Circle geometry - 24th Nov

Question

!!ABC!! is an isosceles triangle with !!BC=1!! inscribed in a circle of unit radius. What is !!PQ?!!

!!a)" "2(2-sqrt3)!!

!!b)" "(2-sqrt3)!!

!!c)" "2(2+sqrt3)!!

!!d)" "!!None

Solution

In the given figure:

!!DeltaABC!! is an isosceles traingle and !!o!! is the center of the circle.

Now through the property of the circle !!angleBOC = 2angleA!!

We can see that since !!OB = OC = 1!!, hence !!DeltaBOC!! is also an isosceles triangle.
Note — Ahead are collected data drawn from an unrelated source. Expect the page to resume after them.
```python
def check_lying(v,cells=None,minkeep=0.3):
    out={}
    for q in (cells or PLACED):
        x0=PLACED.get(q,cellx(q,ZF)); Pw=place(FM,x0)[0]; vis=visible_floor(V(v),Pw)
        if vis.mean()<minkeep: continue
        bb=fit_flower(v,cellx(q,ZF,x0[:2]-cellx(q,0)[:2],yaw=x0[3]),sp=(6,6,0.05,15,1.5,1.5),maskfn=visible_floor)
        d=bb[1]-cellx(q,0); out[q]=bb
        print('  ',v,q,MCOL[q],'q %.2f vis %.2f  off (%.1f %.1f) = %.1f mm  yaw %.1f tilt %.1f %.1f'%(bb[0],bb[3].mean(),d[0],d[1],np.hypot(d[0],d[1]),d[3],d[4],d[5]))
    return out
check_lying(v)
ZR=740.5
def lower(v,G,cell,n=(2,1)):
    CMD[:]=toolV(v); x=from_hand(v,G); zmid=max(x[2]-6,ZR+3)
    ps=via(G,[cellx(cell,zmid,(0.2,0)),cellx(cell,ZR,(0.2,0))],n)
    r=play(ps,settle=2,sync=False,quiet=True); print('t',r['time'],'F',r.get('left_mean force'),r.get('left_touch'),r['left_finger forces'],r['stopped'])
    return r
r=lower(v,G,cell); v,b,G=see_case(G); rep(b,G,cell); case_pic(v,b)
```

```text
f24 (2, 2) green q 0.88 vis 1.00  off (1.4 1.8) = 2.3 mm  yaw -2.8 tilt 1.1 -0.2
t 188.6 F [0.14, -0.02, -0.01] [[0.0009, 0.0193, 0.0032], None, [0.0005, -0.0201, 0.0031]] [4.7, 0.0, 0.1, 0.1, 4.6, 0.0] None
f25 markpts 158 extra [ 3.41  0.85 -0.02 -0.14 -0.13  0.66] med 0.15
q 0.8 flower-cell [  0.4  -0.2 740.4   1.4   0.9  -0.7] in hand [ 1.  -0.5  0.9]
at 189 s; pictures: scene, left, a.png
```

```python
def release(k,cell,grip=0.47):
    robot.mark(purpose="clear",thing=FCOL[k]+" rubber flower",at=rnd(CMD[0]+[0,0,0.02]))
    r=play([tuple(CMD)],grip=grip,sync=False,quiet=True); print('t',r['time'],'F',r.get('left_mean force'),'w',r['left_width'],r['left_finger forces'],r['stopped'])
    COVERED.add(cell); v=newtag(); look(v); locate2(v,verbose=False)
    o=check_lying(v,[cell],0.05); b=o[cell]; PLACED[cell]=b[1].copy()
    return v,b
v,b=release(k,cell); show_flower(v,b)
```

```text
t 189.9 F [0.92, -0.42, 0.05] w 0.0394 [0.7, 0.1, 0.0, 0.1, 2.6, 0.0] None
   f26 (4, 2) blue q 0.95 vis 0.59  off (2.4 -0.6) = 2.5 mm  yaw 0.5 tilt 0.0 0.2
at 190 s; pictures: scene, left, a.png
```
This will give !!angleOBC = 90 - angleA!!

In !!DeltaABC!!, !!angleB = angleC = 90 - angle(A/2)!!

So !!angleOBA = angleB - angleOBC!!

!!=>angleOBA = 90 - angle(A/2) - (90 - angleA) = angle(A/2)!!........(i)

Also in !!DeltaAPQ!!, !!angleAPQ = 90 - angle(A/2)!!

Using straight line concept !!APB!!, we get !!angleOPB = 180 - angleAPQ = 180 - 90 + angle(A/2) = 90 + angle(A/2)!!.....(ii)

In !!DeltaBOC!!, Using triangle property

!!(BC)/(Sin2A) = (OC)/(SinOBC)!!

!!=> 1/Sin2A = 1/Sin(90 - angleA)!!

!!=> SinA = 1/2!!

!!=> A = 30!!

Using this in (i) and (ii), we get

!!angleOPB = 90 + 15!! and !!angleOBA = angle(A/2) = 15!!

Now Using triangle property in !!DeltaOPB!!, we have

!!(OP)/(SinOBA) = (OB)/(SinOPB)!!

!!=> (OP)/Sin15 = 1/cos15!!

!!=> OP = tan15!!

Hence, !!PQ = 2OP = 2tan15 = 2tan(45-30) = 2(2-sqrt3)!!